You need to recast her behaviours into honest ones: By not mentioning that guys are drooling over her as she minds her own business in life, she's probably trying not to rile you up. This is likely a long-established behaviour, since she can't change the fact that's other guys find her beautiful too. Most likely this is a way to distract herself and you from unwanted attention from other men. And that's GOOD! She's trying to consider your feelings, right? She can't help how she looks and she can't control the way other men look at her.

Remember that, unless you want to try to talk her into gaining 50 pounds, smearing limburger cheese into her armpits and wearing a potato sack, so that you don't have any competition. A beautiful woman is going to turn other men's heads. Get used to it, or leave.

The answer to this problem is not talking with her. She doesn't need to modify her behaviour, (except perhaps later, when you've dealt with YOUR problem, and she can then safely tell the full truth about her day). This isn't even *about* her, in reality. Your girlfriend isn't not doing anything except trying to avoid repercussions from YOUR insecurities.

So the real solution is to understand your own fears and recognise where they originate, so you can deal with them rationally. You need to work out why you don't feel good enough for her and why you think she'd cheat on you.

Is it just because she's beautiful? Plenty of gorgeous women fall in love with ordinary-looking men. That's because women care a lot more about what's inside a person. If she loves you, then she loves who you are, not what you look like. (Maybe you could take a lesson from that.)

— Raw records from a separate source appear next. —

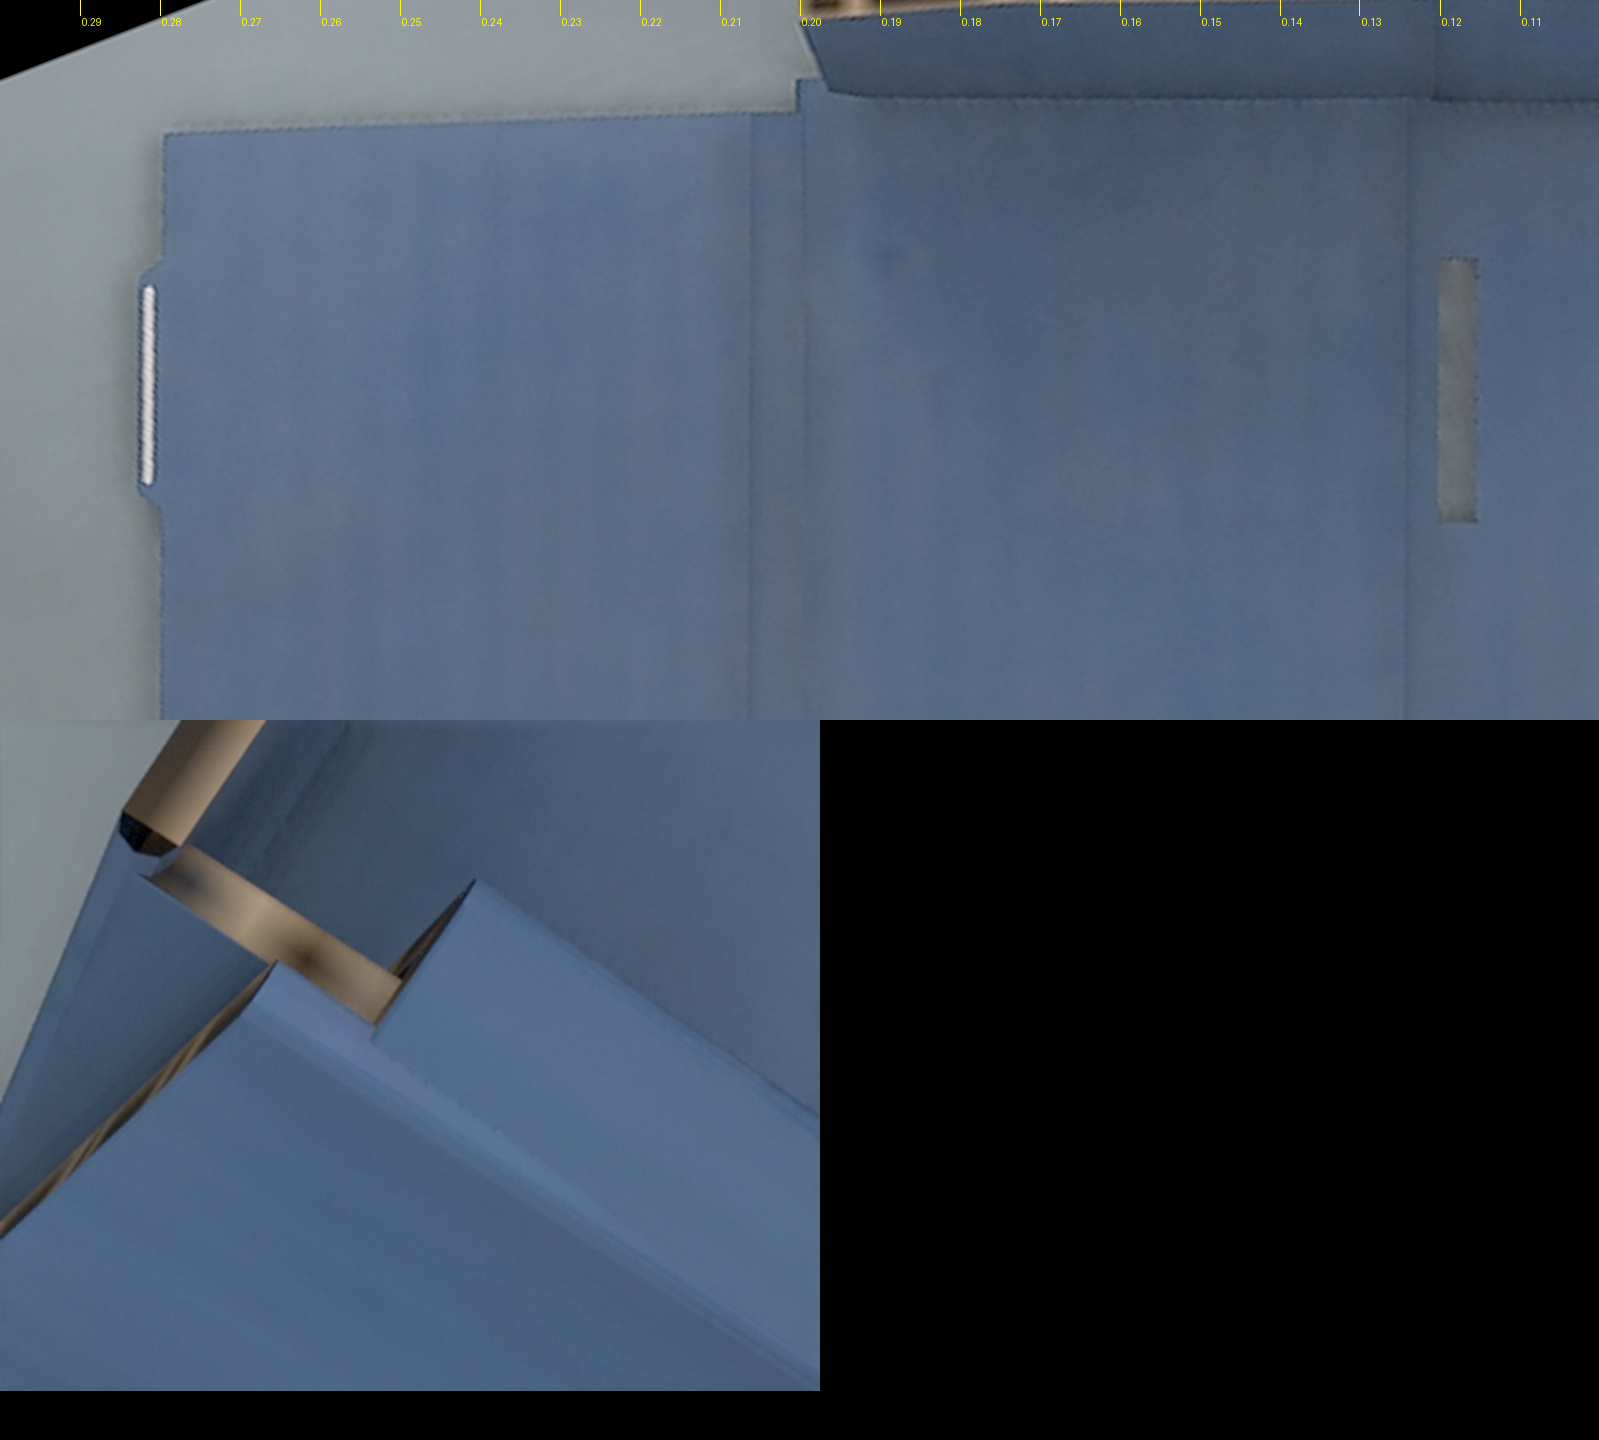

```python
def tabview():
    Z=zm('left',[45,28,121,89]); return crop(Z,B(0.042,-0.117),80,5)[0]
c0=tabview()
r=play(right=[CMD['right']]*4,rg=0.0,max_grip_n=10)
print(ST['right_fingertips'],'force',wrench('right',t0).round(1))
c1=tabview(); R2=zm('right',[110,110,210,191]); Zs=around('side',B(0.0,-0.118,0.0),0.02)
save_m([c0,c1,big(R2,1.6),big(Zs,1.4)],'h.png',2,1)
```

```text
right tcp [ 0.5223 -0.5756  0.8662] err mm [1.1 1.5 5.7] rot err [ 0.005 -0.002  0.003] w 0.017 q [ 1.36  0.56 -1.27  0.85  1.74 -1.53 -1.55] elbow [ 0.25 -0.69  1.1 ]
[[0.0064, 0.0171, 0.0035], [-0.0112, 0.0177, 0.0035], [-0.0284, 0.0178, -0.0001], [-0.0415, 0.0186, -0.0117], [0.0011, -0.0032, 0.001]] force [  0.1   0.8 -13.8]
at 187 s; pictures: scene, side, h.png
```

You're the only person who knows what your fears are. You need to do some introspective thinking (I like long drives, or long walks for this. Somewhere where you can talk to yourself and think out loud.) and think about why you're behaving irrationally, and decide for yourself if you can accept that she's beautiful and trust her as you would anyone else.

If you can't, I think you have to be strong enough to admit that, and look for love elsewhere. The alternative is a future filled with challenges, recriminations, finger-pointing and argument.